Je tiens à réaffirmer devant vous que nous partageons l'ambition du Gouvernement d'accueillir 500 000 étudiants internationaux d'ici à six ans si la situation sanitaire le permet.
Enfin, je voudrais aborder quelques points spécifiques, en commençant par la question de la santé des étudiants internationaux. C'est un sujet qui nous préoccupe. La loi du 7 mars 2016 relative aux droits des étrangers en France a en effet supprimé la visite médicale obligatoire pour les étudiants internationaux primo-arrivants, qui était effectuée par les médecins de l'Office français de l'immigration et de l'intégration (OFII). Elle permettait notamment de détecter et de traiter un certain nombre de maladies infectieuses, parfois mortelles. En contrepartie, cette loi a transféré aux établissements d'enseignement supérieur la responsabilité du suivi sanitaire des étudiants internationaux, plus précisément à leur service de médecine préventive, sans pour autant transférer les moyens correspondants que l'OFII y consacrait.
Par conséquent, les étudiants internationaux ne bénéficient plus systématiquement d'une visite médicale, à l'exception de cette année en raison de la crise sanitaire liée à la covid. Selon nous, les risques sont accrus, tout particulièrement dans les salles de cours ou les amphithéâtres où de nombreux étudiants se côtoient. Il pourrait en résulter un grave problème de santé publique et nous tenons à réaffirmer devant vous que nos services de médecine préventive ne sont pas en mesure d'assurer cette nouvelle mission. Quand ils essaient de le faire, cette visite médicale est beaucoup moins complète que celle qui était organisée par l'OFII, notamment en ce qui concerne la détection de la tuberculose.
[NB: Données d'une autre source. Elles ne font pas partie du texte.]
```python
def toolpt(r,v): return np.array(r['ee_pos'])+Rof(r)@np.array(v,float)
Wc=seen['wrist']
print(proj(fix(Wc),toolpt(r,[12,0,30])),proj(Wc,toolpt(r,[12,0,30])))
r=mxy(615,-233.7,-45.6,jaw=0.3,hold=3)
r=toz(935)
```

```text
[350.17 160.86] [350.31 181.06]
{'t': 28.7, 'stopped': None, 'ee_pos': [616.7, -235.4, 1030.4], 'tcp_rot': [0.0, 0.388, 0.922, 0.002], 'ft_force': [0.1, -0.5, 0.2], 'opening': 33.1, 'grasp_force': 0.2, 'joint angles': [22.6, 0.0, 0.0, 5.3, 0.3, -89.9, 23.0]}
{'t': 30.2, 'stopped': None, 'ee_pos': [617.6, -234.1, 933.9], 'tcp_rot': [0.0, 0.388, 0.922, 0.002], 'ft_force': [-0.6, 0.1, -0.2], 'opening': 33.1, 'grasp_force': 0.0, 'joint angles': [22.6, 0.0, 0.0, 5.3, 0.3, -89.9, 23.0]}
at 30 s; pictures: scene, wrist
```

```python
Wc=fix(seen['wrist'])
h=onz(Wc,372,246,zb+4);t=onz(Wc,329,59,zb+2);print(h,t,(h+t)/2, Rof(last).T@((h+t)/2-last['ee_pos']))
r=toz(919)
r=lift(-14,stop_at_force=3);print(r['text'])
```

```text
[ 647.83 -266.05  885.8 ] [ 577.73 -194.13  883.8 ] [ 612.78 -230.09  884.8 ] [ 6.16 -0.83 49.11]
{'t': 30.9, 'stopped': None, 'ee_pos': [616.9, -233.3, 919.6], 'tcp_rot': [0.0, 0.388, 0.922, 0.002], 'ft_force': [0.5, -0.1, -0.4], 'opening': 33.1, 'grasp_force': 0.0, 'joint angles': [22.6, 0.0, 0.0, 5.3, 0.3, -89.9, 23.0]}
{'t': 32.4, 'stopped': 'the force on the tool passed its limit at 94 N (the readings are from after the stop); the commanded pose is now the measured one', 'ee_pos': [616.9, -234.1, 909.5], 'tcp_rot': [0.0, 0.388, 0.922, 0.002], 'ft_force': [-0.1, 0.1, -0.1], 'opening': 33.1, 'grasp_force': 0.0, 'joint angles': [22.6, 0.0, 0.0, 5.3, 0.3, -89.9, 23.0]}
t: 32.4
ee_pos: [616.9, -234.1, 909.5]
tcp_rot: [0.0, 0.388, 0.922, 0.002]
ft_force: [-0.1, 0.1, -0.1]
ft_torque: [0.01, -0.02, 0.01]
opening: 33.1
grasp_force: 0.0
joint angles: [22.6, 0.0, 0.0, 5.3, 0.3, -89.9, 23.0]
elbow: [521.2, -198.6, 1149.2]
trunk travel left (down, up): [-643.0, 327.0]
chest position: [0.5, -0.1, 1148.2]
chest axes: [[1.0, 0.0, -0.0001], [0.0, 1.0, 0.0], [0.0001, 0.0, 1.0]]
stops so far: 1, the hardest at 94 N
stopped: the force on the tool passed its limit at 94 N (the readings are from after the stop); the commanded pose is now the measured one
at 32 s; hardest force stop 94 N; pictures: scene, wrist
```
S'agissant de l'accueil des chercheurs en exil, l'actualité en Afghanistan nous oblige. La question des chercheurs et étudiants en exil est pour nous primordiale. Les universités françaises, fidèles à leur tradition, sont prêtes à accueillir dans l'urgence toutes celles et tous ceux qui souhaiteront poursuivre leurs études ou leurs recherches aussi longtemps que leurs libertés ne seront pas assurées. Ainsi, la CPU s'est engagée à demander solennellement de pouvoir accueillir toutes celles et tous ceux qui souhaitent quitter leur pays.
Le programme national d'accueil en urgence des scientifiques en exil (PAUSE), piloté par le Collège de France, fournit aux établissements une partie des moyens nécessaires pour accueillir ces chercheurs. Une autre partie est prise en charge sur leur dotation propre. Il s'agit pour nous d'un devoir éthique de sauver des vies, mais aussi d'un devoir intellectuel de protéger le patrimoine culturel et scientifique mondial.
Nous pensons que ce programme mériterait d'être développé à l'échelle de notre pays, mais surtout à l'échelle européenne.
De nombreuses actions en faveur des migrants ont été engagées par les établissements universitaires ; nous pourrons les détailler en réponse à vos questions, si vous le souhaitez. Nos universités sont pleinement engagées en la matière.